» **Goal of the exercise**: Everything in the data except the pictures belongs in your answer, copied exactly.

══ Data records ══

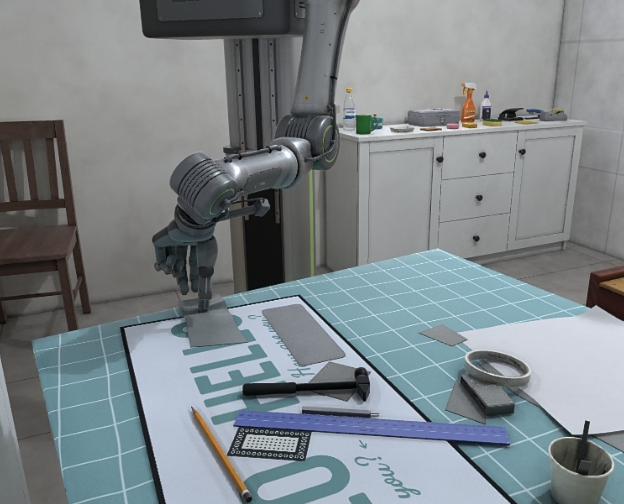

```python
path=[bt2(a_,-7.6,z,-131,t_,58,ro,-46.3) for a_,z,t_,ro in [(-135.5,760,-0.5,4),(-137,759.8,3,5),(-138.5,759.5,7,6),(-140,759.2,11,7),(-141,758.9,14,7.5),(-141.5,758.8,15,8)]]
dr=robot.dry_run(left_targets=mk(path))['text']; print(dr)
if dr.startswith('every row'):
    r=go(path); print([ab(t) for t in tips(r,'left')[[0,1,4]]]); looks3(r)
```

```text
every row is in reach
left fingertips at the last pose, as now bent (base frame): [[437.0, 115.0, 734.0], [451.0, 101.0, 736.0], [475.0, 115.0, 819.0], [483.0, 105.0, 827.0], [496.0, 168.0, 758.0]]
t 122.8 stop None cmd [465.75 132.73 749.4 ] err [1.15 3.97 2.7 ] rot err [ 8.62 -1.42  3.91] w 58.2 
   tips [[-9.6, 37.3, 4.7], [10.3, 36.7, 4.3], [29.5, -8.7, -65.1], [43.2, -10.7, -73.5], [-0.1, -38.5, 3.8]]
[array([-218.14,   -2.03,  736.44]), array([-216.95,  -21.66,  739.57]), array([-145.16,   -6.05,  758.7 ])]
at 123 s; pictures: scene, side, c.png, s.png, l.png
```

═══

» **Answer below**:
```python
path=[bt2(a_,-7.6,z,-131,t_,58,ro,-46.3) for a_,z,t_,ro in [(-135.5,760,-0.5,4),(-137,759.8,3,5),(-138.5,759.5,7,6),(-140,759.2,11,7),(-141,758.9,14,7.5),(-141.5,758.8,15,8)]]
dr=robot.dry_run(left_targets=mk(path))['text']; print(dr)
if dr.startswith('every row'):
    r=go(path); print([ab(t) for t in tips(r,'left')[[0,1,4]]]); looks3(r)
```

```text
every row is in reach
left fingertips at the last pose, as now bent (base frame): [[437.0, 115.0, 734.0], [451.0, 101.0, 736.0], [475.0, 115.0, 819.0], [483.0, 105.0, 827.0], [496.0, 168.0, 758.0]]
t 122.8 stop None cmd [465.75 132.73 749.4 ] err [1.15 3.97 2.7 ] rot err [ 8.62 -1.42  3.91] w 58.2 
   tips [[-9.6, 37.3, 4.7], [10.3, 36.7, 4.3], [29.5, -8.7, -65.1], [43.2, -10.7, -73.5], [-0.1, -38.5, 3.8]]
[array([-218.14,   -2.03,  736.44]), array([-216.95,  -21.66,  739.57]), array([-145.16,   -6.05,  758.7 ])]
at 123 s; pictures: scene, side, c.png, s.png, l.png
```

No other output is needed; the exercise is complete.